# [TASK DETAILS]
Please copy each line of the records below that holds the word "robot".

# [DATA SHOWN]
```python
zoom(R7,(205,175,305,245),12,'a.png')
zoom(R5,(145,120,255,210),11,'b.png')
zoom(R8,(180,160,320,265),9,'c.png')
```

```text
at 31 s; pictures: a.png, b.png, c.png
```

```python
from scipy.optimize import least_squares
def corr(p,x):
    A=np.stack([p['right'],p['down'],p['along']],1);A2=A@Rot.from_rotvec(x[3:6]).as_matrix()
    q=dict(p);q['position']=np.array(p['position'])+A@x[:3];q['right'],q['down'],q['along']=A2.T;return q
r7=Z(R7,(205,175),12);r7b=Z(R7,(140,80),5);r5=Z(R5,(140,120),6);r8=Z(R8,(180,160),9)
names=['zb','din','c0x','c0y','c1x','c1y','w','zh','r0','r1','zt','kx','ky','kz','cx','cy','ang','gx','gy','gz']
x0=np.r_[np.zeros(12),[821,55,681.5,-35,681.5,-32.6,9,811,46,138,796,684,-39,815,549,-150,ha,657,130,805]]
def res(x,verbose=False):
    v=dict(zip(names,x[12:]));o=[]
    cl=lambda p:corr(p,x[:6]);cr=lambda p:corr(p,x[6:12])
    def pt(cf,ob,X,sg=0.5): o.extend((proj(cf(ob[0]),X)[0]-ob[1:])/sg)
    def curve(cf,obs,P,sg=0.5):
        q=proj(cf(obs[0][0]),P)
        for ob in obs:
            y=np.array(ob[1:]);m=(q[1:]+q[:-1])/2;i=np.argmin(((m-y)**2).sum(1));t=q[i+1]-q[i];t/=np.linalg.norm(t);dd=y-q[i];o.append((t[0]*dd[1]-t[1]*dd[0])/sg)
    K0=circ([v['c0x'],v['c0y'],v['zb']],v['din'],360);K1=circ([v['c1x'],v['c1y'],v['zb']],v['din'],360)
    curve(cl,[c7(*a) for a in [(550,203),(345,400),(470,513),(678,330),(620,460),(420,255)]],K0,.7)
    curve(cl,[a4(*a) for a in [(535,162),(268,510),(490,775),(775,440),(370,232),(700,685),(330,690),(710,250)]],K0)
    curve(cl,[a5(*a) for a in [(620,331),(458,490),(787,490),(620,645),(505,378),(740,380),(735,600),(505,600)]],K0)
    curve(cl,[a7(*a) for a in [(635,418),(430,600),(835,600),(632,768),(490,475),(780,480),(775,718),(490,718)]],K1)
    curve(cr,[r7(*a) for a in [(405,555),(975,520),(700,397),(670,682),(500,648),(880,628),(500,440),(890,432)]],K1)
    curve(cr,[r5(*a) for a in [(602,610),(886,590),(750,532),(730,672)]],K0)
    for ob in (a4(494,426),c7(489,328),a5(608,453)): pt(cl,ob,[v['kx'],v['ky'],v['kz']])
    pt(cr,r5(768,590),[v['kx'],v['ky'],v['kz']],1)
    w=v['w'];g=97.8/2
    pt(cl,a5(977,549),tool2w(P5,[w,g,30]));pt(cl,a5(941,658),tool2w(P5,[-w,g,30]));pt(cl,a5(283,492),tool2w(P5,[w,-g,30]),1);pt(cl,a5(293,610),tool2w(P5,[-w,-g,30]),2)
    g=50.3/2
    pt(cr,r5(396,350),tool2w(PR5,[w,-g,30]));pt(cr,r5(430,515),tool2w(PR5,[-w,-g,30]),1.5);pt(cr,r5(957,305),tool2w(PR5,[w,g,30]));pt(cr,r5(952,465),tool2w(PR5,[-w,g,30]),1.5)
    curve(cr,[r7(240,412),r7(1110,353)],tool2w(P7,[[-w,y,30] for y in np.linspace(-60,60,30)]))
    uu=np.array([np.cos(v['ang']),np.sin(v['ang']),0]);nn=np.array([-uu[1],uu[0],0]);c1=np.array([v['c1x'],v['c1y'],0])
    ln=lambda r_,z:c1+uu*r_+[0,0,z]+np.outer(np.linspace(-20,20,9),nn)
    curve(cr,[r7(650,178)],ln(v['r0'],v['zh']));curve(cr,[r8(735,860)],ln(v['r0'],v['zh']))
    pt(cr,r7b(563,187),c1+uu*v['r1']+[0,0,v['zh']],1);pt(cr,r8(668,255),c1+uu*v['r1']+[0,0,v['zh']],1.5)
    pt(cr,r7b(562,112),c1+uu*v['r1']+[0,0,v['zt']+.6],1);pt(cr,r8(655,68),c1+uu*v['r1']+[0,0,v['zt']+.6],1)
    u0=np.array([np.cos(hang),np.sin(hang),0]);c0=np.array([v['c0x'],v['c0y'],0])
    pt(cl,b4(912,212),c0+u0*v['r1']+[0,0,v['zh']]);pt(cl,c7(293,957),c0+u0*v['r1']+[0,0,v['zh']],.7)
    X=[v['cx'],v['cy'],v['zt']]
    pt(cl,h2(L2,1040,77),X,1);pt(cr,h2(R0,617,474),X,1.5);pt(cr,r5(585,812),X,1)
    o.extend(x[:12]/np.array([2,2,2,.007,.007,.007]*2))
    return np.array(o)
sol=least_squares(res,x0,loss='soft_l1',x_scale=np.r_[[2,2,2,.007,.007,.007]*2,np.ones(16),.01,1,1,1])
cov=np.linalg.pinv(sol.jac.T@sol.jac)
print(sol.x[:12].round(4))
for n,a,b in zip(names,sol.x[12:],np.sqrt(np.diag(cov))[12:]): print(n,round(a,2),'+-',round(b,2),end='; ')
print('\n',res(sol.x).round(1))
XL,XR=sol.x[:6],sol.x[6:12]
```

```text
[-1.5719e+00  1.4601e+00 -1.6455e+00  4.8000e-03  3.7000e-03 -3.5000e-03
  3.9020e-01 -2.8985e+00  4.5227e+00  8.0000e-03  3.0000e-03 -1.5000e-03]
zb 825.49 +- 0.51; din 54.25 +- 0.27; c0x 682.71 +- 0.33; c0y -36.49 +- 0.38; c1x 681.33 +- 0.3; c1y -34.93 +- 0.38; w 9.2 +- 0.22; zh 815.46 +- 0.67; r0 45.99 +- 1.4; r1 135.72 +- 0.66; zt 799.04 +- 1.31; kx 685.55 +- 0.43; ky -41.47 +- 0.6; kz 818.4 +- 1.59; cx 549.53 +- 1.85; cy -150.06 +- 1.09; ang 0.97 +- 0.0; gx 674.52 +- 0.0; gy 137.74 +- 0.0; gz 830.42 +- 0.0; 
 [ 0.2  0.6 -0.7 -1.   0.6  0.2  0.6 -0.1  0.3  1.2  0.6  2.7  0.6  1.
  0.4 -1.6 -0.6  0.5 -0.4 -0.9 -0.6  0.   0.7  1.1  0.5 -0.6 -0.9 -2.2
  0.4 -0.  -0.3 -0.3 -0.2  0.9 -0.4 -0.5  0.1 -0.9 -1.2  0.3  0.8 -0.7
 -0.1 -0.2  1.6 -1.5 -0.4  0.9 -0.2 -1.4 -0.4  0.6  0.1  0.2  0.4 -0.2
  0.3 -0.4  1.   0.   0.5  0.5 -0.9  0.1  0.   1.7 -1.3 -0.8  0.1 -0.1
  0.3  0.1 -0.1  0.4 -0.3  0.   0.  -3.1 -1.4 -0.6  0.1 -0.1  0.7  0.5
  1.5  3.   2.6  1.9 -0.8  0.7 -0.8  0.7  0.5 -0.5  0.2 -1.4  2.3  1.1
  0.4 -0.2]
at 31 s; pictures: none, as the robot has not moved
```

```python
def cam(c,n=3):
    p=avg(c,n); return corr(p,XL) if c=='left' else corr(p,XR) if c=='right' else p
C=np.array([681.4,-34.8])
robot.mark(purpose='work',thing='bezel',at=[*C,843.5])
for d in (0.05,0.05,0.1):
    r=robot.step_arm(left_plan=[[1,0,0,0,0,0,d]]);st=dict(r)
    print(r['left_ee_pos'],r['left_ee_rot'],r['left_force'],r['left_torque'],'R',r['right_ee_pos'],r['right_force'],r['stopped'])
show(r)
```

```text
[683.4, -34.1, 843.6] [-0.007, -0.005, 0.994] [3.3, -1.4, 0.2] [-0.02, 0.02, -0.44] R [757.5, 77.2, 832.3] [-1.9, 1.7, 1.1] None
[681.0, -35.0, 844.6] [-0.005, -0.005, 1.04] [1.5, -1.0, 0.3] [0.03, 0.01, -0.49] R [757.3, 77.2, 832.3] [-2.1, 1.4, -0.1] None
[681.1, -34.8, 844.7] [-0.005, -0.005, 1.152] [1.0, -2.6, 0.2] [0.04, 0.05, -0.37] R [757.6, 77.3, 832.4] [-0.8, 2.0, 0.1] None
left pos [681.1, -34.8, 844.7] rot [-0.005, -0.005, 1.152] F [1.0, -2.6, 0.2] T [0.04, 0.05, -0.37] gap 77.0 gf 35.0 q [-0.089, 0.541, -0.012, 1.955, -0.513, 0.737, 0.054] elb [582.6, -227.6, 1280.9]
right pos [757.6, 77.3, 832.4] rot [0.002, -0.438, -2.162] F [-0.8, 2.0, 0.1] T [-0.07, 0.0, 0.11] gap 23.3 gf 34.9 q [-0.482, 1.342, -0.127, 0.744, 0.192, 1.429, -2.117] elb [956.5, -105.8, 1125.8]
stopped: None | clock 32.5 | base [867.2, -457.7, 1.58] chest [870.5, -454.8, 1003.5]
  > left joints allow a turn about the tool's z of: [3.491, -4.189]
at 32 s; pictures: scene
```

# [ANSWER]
at 31 s; pictures: none, as the robot has not moved
robot.mark(purpose='work',thing='bezel',at=[*C,843.5])
    r=robot.step_arm(left_plan=[[1,0,0,0,0,0,d]]);st=dict(r)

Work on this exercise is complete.